Белый Клык позволял всем членам семьи Скотта гладить и ласкать, себя, но ни к кому из них он не относился так, как к хозяину. Никакие ласки не могли вызвать любовных ноток в его рычании. Как ни старались родные Скотта, никому из них не удалось заставить Белого Клыка прижаться к себе головой. Этим выражением безграничного доверия, подчинения и преданности Белый Клык удостаивал одного Уидона Скотта. В сущности говоря, остальные члены семьи были для него не чем иным, как хозяйской собственностью.

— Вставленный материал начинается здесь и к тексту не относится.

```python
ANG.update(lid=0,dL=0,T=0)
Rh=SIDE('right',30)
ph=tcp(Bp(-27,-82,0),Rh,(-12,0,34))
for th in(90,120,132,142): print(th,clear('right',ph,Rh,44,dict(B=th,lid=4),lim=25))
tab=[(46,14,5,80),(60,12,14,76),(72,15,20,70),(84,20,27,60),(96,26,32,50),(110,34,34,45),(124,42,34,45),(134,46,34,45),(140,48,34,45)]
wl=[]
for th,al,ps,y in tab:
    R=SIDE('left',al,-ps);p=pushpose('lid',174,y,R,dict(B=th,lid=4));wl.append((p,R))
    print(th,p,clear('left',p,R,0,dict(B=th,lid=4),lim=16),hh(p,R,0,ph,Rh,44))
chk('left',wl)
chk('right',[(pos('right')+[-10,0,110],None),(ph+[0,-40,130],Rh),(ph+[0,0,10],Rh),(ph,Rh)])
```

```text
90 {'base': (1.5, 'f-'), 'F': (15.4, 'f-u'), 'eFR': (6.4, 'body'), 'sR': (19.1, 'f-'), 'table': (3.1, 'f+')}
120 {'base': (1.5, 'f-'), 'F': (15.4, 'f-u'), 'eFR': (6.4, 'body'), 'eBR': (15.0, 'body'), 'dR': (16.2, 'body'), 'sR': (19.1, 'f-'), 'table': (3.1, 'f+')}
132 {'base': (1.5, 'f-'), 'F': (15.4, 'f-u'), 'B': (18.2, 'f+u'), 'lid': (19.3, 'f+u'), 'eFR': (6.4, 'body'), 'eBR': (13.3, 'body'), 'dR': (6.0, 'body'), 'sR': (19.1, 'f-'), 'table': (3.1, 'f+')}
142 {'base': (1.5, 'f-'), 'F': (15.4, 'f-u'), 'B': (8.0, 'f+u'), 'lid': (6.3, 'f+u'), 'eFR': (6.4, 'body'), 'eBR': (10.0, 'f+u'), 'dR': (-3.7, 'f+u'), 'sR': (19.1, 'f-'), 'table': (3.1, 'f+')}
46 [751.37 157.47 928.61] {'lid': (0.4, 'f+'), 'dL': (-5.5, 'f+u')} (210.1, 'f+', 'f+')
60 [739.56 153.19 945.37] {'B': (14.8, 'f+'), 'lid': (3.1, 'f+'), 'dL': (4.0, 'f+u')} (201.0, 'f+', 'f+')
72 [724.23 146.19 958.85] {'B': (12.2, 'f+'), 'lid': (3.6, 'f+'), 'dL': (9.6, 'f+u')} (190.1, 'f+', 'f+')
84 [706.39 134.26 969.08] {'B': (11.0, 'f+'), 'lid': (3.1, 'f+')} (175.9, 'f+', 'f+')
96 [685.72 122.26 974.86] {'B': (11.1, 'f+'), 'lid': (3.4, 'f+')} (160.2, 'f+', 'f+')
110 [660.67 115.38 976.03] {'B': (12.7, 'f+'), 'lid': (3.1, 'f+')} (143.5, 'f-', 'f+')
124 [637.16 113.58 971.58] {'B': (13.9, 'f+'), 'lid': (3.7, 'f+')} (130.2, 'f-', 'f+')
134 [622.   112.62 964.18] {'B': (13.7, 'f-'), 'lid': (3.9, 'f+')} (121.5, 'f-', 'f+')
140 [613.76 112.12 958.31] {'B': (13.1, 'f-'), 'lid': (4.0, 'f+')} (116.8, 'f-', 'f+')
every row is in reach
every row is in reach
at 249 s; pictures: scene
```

Точно так же Белый Клык очень рано почувствовал разницу между членами семьи хозяина и слугами. Слуги боялись его, а он, со своей стороны, воздерживался от нападений на этих людей только потому, что считал их тоже хозяйской собственностью. Между ними и Белым Клыком поддерживался нейтралитет, и только. Они варили обед для хозяина, мыли посуду и исполняли всякую другую работу, точно гак же как на Клондайке всё это делал Мэтт. Короче говоря, слуги входили необходимой составной частью в жизненный уклад Сиерра-Висты.
Много нового пришлось узнать Белому Клыку и за пределами поместья. Владения хозяина были широки и обширны, но и они имели свои границы. Около Сиерра-Висты проходило шоссе. За ним начинались общие владения всех богов — дороги и улицы. Личные же их владения стояли за изгородями. Всё это управлялось бесчисленным множеством законов, которые диктовали Белому Клыку его поведение, хотя он и не понимал языка богов и мог знакомиться с их законами только на основании собственного опыта. Он действовал сообразно своим инстинктам до тех пор, пока не сталкивался с одним из людских законов. После нескольких таких столкновений Белый Клык постигал закон и больше никогда не нарушал его.
Но сильнее всего действовали на Белого Клыка строгие нотки в голосе хозяина и наказующая рука хозяина. Белый Клык любил своею бога беззаветной любовью, и его строгость причиняла ему такую боль, какой не могли причинить ни Серый Бобр, ни Красавчик Смит. Их побои были ощутимы только для тела, а дух, гордый, неукротимый дух Белого Клыка продолжал бушевать. Удары нового хозяина были чересчур слабы, чтобы причинить боль, и всё-таки они проникали глубже. Хозяин выражал своё неодобрение Белому Клыку и этим уязвлял его в самое сердце.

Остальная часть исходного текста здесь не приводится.